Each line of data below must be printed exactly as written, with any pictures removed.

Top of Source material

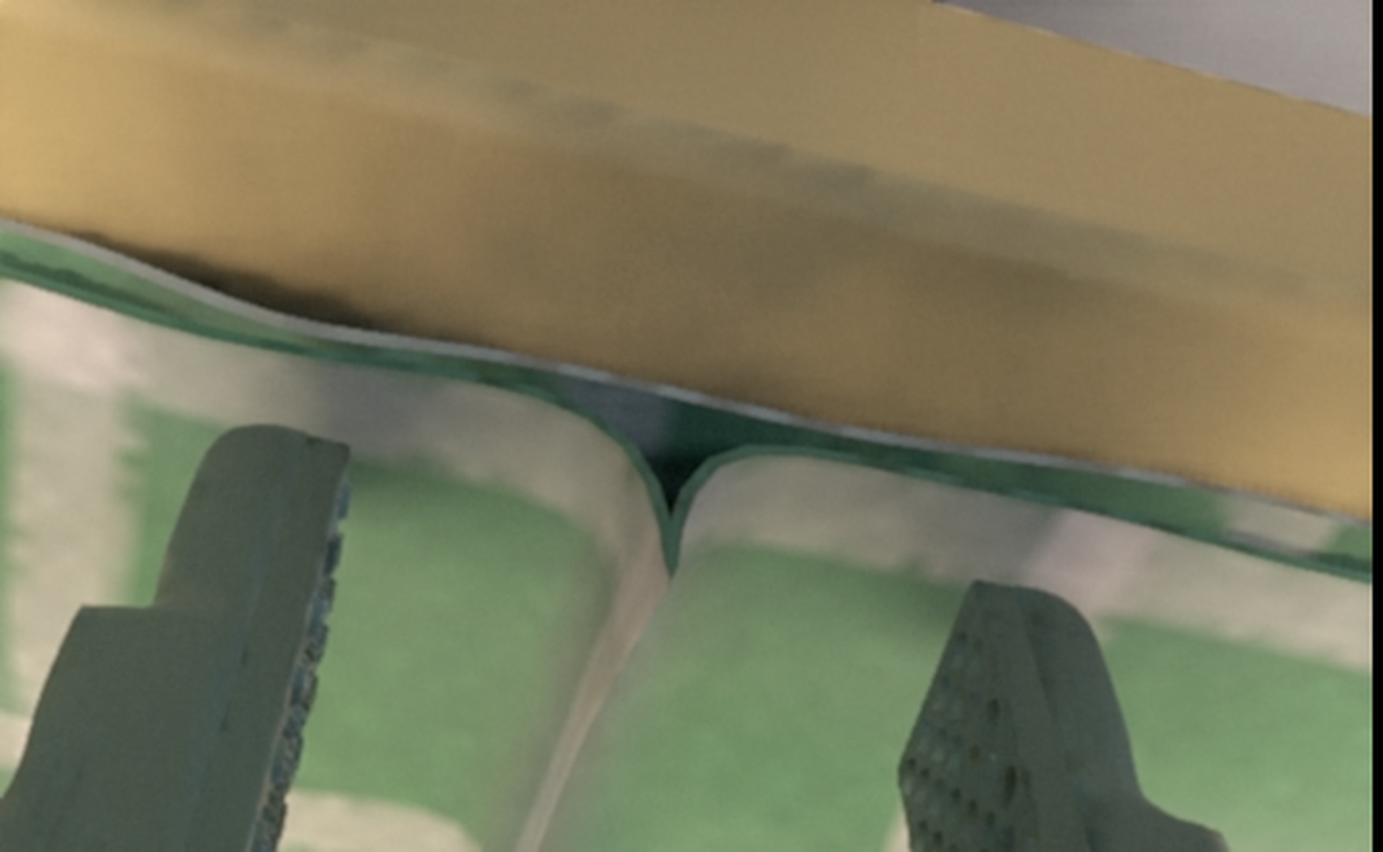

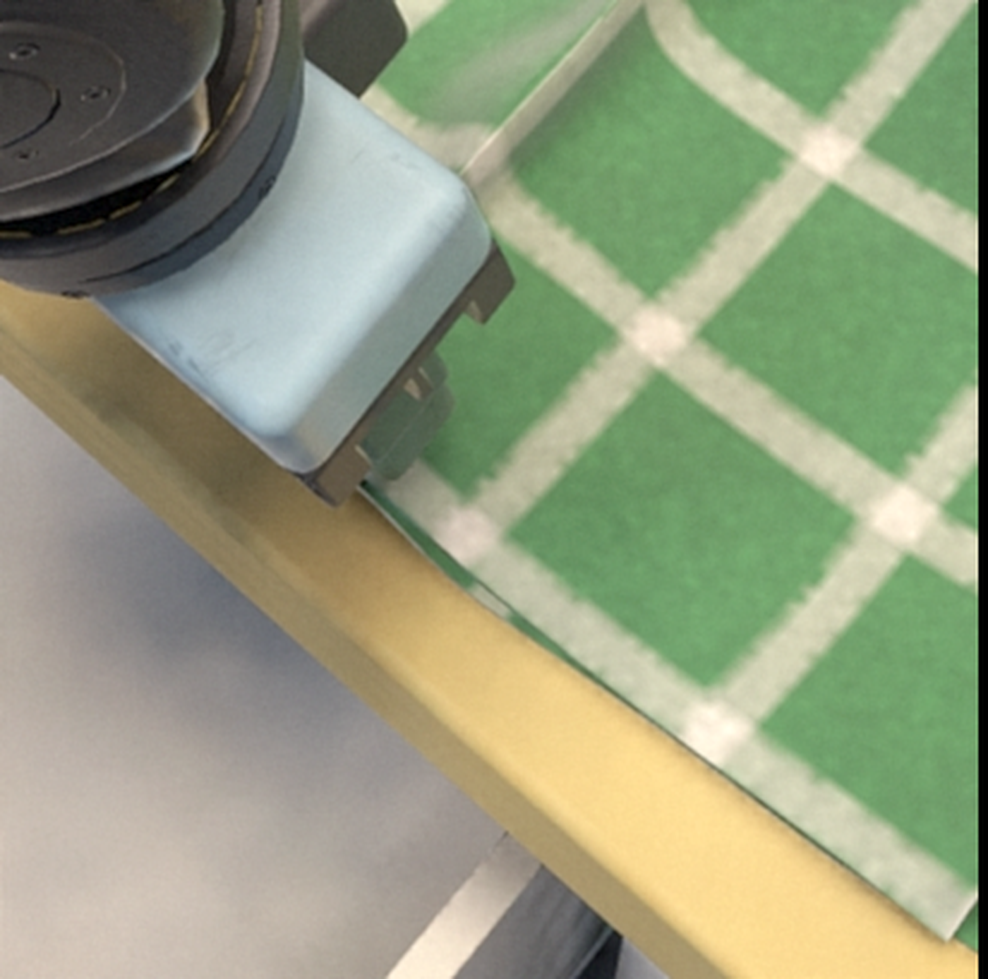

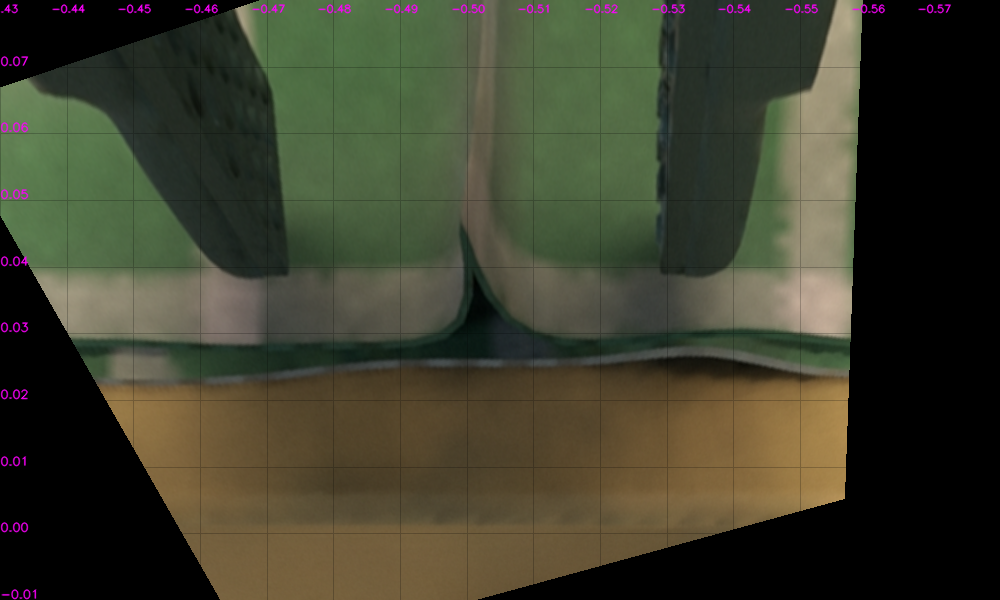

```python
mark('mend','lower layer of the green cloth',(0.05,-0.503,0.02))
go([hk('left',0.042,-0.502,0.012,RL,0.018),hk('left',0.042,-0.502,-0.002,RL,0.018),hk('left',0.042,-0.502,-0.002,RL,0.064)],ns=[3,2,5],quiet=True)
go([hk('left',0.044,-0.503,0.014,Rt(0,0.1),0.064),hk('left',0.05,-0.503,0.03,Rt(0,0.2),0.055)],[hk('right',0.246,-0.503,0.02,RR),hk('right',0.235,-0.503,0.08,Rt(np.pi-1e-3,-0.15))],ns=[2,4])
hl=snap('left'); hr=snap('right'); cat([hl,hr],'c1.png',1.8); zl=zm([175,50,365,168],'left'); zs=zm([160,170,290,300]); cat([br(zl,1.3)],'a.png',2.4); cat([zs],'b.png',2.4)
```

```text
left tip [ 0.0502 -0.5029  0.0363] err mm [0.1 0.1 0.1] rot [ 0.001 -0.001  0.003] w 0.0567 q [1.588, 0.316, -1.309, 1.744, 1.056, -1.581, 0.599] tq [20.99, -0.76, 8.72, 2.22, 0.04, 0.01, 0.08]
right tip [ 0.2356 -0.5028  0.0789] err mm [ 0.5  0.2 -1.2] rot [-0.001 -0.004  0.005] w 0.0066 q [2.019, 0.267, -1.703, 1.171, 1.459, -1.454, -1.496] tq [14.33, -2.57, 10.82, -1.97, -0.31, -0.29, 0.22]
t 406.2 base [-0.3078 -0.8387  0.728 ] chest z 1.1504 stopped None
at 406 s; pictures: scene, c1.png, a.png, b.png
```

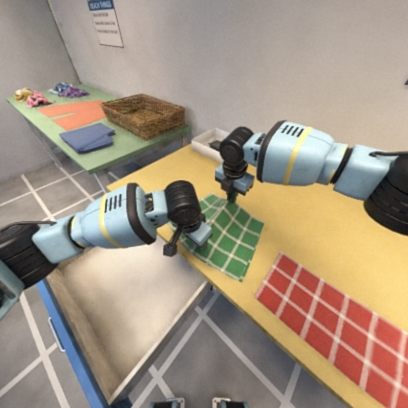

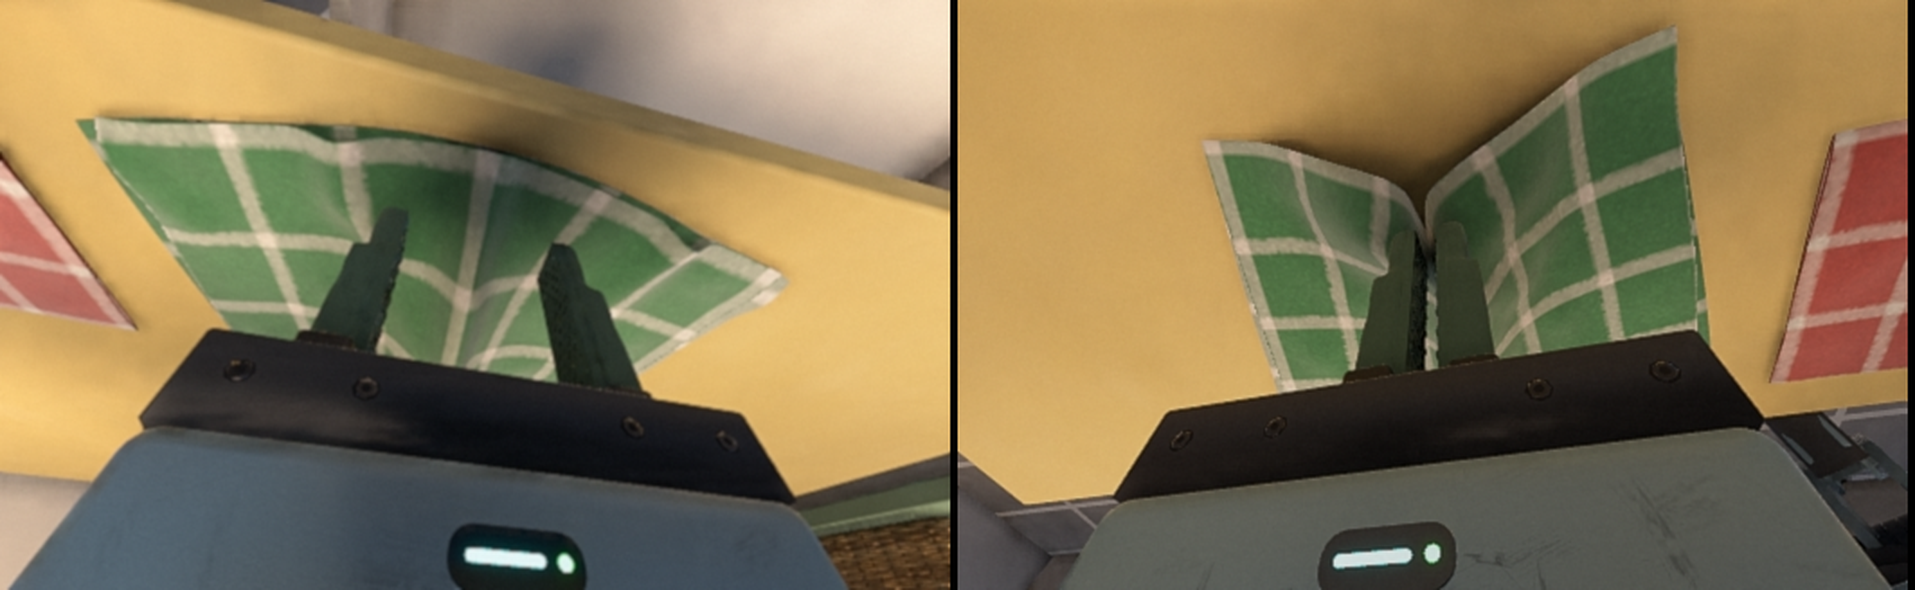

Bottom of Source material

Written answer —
```python
mark('mend','lower layer of the green cloth',(0.05,-0.503,0.02))
go([hk('left',0.042,-0.502,0.012,RL,0.018),hk('left',0.042,-0.502,-0.002,RL,0.018),hk('left',0.042,-0.502,-0.002,RL,0.064)],ns=[3,2,5],quiet=True)
go([hk('left',0.044,-0.503,0.014,Rt(0,0.1),0.064),hk('left',0.05,-0.503,0.03,Rt(0,0.2),0.055)],[hk('right',0.246,-0.503,0.02,RR),hk('right',0.235,-0.503,0.08,Rt(np.pi-1e-3,-0.15))],ns=[2,4])
hl=snap('left'); hr=snap('right'); cat([hl,hr],'c1.png',1.8); zl=zm([175,50,365,168],'left'); zs=zm([160,170,290,300]); cat([br(zl,1.3)],'a.png',2.4); cat([zs],'b.png',2.4)
```

```text
left tip [ 0.0502 -0.5029  0.0363] err mm [0.1 0.1 0.1] rot [ 0.001 -0.001  0.003] w 0.0567 q [1.588, 0.316, -1.309, 1.744, 1.056, -1.581, 0.599] tq [20.99, -0.76, 8.72, 2.22, 0.04, 0.01, 0.08]
right tip [ 0.2356 -0.5028  0.0789] err mm [ 0.5  0.2 -1.2] rot [-0.001 -0.004  0.005] w 0.0066 q [2.019, 0.267, -1.703, 1.171, 1.459, -1.454, -1.496] tq [14.33, -2.57, 10.82, -1.97, -0.31, -0.29, 0.22]
t 406.2 base [-0.3078 -0.8387  0.728 ] chest z 1.1504 stopped None
at 406 s; pictures: scene, c1.png, a.png, b.png
```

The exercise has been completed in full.